2. Technical Muddles: It is worth stating that, several arbitral institutions lack services in compliance with the minimum technological requirement as prescribed by the Protocol. Therefore, whilst moving forward, technical and logistical blocks may be a commonly faced obstacle. 

3. Inflating Costs: There appears to be a conundrum of cost surrounding the virtual hearings, as (i) only a handful of arbitral institutions provide for virtual hearings set-up, and it would be extremely difficult to locate one with the exact specifications mentioned in the Protocol (ii) even if one succeeds, the cost of attending and utilizing such virtual platforms would be immensely high, thereby inflating the total cost borne by the parties to the dispute and defeating the point of cost-effectiveness, and (iii) in case the parties are not willing to utilize such virtual platforms due to the costs attached, delay in disposal or settlement of the case would ultimately result in opposing the objectives of selecting arbitration over litigation.  

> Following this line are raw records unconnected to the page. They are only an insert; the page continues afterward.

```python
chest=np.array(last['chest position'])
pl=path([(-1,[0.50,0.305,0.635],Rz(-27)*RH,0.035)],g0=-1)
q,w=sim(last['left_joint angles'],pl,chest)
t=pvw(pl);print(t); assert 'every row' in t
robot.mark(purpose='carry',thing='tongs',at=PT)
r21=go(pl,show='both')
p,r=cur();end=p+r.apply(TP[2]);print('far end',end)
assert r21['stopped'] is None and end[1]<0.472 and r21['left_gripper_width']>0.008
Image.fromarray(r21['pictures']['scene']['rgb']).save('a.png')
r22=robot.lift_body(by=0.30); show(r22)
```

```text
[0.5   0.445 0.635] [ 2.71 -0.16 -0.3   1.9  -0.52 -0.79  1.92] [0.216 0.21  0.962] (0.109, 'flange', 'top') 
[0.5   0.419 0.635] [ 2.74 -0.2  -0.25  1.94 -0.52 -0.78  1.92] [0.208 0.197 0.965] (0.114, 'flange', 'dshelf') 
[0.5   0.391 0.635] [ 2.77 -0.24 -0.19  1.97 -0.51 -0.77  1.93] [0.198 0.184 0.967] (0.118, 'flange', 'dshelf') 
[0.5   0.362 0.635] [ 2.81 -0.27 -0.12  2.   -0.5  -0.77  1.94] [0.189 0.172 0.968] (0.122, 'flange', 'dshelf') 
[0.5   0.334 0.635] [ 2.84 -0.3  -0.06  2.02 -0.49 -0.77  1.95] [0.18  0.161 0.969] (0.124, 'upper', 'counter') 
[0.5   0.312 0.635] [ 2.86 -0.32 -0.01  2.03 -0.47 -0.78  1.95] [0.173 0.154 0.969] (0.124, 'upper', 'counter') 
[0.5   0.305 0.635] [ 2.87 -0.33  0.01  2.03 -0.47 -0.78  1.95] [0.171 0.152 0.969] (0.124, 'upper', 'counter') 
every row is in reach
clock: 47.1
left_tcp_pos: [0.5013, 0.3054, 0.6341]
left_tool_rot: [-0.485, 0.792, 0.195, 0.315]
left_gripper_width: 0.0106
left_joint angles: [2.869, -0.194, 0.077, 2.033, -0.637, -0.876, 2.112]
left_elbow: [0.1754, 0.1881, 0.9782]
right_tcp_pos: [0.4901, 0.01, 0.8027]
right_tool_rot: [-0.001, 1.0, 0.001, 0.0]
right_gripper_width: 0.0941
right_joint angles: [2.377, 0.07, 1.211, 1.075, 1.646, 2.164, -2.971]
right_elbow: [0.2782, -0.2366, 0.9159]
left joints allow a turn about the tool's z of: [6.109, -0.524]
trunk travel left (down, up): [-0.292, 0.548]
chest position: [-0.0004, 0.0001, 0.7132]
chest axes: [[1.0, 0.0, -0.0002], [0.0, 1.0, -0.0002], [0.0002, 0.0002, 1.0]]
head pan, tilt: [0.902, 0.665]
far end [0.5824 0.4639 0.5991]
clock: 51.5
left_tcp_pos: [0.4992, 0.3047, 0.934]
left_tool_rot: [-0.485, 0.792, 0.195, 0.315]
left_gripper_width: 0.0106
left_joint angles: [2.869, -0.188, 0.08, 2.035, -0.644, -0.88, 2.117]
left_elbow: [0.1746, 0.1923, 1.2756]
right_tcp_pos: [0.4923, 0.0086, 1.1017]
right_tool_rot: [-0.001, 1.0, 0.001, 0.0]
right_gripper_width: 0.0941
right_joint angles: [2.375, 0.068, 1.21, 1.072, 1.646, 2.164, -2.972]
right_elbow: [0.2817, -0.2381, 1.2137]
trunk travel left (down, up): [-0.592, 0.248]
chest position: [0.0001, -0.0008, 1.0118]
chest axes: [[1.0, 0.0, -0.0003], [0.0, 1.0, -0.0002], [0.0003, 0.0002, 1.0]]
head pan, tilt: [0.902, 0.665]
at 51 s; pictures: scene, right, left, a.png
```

4. Confidentiality: One of the forefronts and motivations involved in arbitration is confidentiality. However, insofar as the exchange of documents and circulation of the recorded proceedings is concerned, questions regarding confidentiality are inevitable. Although, the Protocol provides for IP encryptions, the same needs an assessment to ensure that confidentiality is maintained throughout the proceedings.

Conclusion

Despite such unprecedented times, the Protocol has laid a strong groundwork towards conducting virtual hearings. Notwithstanding the obstacles, which may come through the way, several clouds over the conduct of virtual hearings are now lucid. Arguably, due recognition needs to be awarded to the Protocol for addressing a slew of questions apropos to the minimum technological requirements, witness testimony, observers, backup facilities so on and so forth. Pertinently, the concerns relating to the confidentiality may be answered by way of the Cybersecurity Protocol for International Arbitration, 2020.Therefore, timely and innovative steps in the international arbitration community have assisted dispute resolution services across the globe to not only suggest potential alternatives but also to ensure that there is a presence of a strong foundation to adapt to the new normal.


This article has been authored by Vivek Joshi and Rohan Gulati, students at Symbiosis Law School, Hyderabad.